= St Leonards, East Kilbride =

Area of East Kilbride, Scotland

St Leonards is an area of the Scottish new town East Kilbride, in South Lanarkshire.

St Leonards is a residential area on the east side of the town. The majority of the area's streets are named after Glens, Islands, Rivers and Lochs from Scotland, for instance: Loch Shin, Loch Assynt, Glen Carron, Glen Tanner, Inch Murrin, Benbecula and Skye. About 39 streets are named after Glens of Scotland, 20 after Scottish Islands, 12 after Lochs and 7 after Scottish Rivers. St Leonards is well known for its red brick terraced houses in the Calderglen area, which can be seen from St Leonards Road approaching High Common Road.

== Schools ==
Calderglen High School, which opened its new building on 18 February 2008, was formed from the merger of the existing Claremont and Hunter High Schools. The School was opened by Adam Ingram. The school was due for completion in August 2007 but this was delayed, causing the pupils to be housed in the existing Claremont High building. This area also contains Blacklaw Primary School (Opened on May 27, 1969 but rebuilt in 2007), Mount Cameron Primary School - the sole Scottish Gaelic speaking school in East Kilbride at present (redevelopment complete), and St. Hillary's Primary School (redevelopment complete).

== Churches ==

- Claremont Parish Church, a Church of Scotland congregation - established in 1968 and built in 1970.
- St Leonard's Catholic Church - the parish was established in 1966, and built in 1970.

== Politics ==
The area of St Leonards is contained within the East Kilbride East ward of South Lanarkshire Council.

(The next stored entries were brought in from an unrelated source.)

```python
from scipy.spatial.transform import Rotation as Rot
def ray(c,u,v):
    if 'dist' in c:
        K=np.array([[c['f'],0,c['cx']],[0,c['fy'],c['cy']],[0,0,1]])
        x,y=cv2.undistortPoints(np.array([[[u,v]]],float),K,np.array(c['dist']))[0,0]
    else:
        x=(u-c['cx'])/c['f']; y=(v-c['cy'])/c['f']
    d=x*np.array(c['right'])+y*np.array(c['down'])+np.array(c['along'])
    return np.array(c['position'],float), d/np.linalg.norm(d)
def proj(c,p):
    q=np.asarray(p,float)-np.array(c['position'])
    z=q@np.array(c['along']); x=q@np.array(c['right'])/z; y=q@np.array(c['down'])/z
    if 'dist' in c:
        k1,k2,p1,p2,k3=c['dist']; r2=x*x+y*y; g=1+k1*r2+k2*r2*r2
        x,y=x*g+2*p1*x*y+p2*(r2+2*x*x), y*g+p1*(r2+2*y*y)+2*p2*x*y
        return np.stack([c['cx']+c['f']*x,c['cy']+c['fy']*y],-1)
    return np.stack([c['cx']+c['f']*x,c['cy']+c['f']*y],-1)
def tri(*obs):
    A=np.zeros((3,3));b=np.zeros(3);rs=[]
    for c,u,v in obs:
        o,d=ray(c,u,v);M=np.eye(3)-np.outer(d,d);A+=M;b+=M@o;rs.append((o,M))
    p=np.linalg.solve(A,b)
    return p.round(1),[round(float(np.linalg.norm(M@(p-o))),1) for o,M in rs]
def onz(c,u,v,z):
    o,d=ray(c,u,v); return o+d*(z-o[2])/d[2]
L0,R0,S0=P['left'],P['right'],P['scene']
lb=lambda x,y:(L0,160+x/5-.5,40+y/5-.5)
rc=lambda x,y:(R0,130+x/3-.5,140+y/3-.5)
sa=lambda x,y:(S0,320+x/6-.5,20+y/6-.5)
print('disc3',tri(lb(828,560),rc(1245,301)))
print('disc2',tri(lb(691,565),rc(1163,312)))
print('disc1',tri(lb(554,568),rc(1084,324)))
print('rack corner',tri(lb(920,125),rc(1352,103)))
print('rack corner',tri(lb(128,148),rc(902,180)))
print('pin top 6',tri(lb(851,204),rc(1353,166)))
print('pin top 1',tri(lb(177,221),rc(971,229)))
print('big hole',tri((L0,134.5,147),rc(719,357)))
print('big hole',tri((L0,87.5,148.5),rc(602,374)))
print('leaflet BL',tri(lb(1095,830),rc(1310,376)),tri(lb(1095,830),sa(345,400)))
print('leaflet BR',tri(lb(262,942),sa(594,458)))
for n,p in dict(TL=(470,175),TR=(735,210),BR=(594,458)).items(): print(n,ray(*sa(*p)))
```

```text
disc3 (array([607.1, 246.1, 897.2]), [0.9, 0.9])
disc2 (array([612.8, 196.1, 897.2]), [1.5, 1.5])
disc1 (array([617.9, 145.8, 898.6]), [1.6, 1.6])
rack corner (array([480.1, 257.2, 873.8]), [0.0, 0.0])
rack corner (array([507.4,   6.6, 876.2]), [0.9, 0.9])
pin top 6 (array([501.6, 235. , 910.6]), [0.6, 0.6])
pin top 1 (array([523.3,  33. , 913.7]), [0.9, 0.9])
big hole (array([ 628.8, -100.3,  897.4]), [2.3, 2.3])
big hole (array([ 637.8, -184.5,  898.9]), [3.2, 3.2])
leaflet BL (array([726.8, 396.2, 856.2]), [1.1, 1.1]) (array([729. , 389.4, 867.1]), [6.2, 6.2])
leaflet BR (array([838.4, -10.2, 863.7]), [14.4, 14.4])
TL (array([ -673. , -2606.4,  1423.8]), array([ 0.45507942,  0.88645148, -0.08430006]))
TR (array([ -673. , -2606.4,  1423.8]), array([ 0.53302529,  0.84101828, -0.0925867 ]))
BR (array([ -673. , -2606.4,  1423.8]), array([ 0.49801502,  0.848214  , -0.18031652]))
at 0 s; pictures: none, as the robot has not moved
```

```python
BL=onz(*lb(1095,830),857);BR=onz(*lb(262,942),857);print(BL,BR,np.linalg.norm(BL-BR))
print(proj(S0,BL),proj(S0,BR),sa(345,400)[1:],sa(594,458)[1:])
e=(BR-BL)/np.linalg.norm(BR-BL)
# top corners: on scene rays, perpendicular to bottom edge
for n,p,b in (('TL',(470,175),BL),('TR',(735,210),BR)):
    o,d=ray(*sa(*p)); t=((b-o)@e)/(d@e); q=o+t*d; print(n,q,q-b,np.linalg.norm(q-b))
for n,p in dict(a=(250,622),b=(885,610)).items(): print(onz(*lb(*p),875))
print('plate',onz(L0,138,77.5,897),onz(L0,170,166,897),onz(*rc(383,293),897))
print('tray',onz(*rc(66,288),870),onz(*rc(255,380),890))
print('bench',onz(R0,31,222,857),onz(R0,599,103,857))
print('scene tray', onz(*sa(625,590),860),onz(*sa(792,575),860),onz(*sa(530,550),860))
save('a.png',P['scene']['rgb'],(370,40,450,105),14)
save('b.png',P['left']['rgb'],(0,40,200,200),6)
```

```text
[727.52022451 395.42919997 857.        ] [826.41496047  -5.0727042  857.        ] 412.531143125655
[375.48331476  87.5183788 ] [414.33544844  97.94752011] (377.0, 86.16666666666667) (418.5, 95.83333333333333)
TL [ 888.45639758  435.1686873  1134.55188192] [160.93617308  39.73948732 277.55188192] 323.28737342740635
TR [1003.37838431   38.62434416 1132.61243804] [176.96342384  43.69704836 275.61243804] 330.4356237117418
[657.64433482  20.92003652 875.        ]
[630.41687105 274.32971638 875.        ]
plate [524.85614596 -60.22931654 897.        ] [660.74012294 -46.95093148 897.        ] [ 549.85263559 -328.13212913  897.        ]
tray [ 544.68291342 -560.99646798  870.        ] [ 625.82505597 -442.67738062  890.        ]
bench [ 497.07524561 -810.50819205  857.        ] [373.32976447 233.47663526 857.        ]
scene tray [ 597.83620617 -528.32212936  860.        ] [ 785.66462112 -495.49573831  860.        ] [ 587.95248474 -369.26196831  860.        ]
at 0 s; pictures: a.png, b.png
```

At the recent South Lanarkshire Council election, 3 councillors were elected for the area. These were Scottish National Party (SNP) councillor Gladys Ferguson-Miller, Scottish Green Party councillor Kirsten Robb, and Scottish Labour Party councillor Graham Scott.

The MSP for East Kilbride, and thus, St Leonards, is the SNP's Collette Stevenson. The MP for the area is the Conservatives' Lisa Cameron.

== Recent events ==
The council has been redeveloping the blocks of flats into more attractive, modern looking ones with a new exterior. These are Clyde Tower (the highest tower in East Kilbride at 56m), Calder Tower and White Cart Tower.

Currently, the area has a small shopping centre and a set of small rental units which include a Tesco, pharmacy, petrol station, bookmaker, bakers, cafe, pub, fish and chip shop, library, hairdresser, Indian takeaway and a dentist.